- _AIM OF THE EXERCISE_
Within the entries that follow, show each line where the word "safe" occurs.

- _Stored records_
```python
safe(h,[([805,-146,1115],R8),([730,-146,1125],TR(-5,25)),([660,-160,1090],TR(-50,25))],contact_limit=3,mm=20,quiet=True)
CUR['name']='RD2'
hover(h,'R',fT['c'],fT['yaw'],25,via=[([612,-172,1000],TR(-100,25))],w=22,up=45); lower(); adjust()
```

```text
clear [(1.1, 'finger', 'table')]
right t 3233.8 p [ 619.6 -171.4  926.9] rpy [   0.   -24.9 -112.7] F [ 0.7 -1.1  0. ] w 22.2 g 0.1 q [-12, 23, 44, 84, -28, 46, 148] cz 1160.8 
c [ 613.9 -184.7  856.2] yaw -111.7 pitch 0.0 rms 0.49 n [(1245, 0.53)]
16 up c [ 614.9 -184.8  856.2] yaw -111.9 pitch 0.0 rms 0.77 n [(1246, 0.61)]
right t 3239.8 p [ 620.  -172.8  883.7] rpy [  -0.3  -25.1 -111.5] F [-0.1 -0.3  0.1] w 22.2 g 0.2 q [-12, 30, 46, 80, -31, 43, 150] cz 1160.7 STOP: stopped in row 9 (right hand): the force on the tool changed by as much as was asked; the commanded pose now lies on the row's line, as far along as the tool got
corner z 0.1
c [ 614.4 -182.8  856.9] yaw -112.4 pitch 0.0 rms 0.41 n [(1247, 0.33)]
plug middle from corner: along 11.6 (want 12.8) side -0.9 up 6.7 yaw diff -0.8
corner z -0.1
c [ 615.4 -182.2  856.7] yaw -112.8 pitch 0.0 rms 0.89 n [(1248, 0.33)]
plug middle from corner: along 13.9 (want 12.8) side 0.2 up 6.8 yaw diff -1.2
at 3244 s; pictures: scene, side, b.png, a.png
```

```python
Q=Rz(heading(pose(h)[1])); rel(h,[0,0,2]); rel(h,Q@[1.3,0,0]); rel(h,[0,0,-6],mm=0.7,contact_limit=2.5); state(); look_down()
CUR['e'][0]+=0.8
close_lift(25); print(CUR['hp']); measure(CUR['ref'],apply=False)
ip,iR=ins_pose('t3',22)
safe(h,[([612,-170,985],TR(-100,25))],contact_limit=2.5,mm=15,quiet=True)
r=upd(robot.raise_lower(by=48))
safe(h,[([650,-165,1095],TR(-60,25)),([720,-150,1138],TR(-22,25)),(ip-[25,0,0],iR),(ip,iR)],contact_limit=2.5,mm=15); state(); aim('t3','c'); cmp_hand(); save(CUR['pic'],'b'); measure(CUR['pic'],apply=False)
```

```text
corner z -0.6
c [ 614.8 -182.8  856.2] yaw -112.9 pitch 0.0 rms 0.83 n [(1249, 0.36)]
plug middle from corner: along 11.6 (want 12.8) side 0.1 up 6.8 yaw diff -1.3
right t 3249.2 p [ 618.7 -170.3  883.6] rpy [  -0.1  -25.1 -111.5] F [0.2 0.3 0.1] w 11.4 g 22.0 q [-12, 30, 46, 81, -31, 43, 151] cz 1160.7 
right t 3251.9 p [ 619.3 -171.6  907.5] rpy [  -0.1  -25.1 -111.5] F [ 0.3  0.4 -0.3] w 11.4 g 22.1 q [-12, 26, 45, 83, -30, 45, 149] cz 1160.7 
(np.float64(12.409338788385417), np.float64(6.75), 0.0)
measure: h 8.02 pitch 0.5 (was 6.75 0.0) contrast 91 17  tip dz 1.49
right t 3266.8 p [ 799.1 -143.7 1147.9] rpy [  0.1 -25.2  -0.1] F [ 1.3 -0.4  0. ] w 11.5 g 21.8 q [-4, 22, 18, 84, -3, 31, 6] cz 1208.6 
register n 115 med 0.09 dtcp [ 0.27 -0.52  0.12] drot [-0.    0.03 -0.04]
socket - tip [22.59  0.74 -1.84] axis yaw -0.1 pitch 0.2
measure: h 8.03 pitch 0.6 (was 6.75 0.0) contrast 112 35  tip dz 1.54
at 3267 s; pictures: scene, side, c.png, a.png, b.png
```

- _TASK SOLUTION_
safe(h,[([805,-146,1115],R8),([730,-146,1125],TR(-5,25)),([660,-160,1090],TR(-50,25))],contact_limit=3,mm=20,quiet=True)
safe(h,[([612,-170,985],TR(-100,25))],contact_limit=2.5,mm=15,quiet=True)
safe(h,[([650,-165,1095],TR(-60,25)),([720,-150,1138],TR(-22,25)),(ip-[25,0,0],iR),(ip,iR)],contact_limit=2.5,mm=15); state(); aim('t3','c'); cmp_hand(); save(CUR['pic'],'b'); measure(CUR['pic'],apply=False)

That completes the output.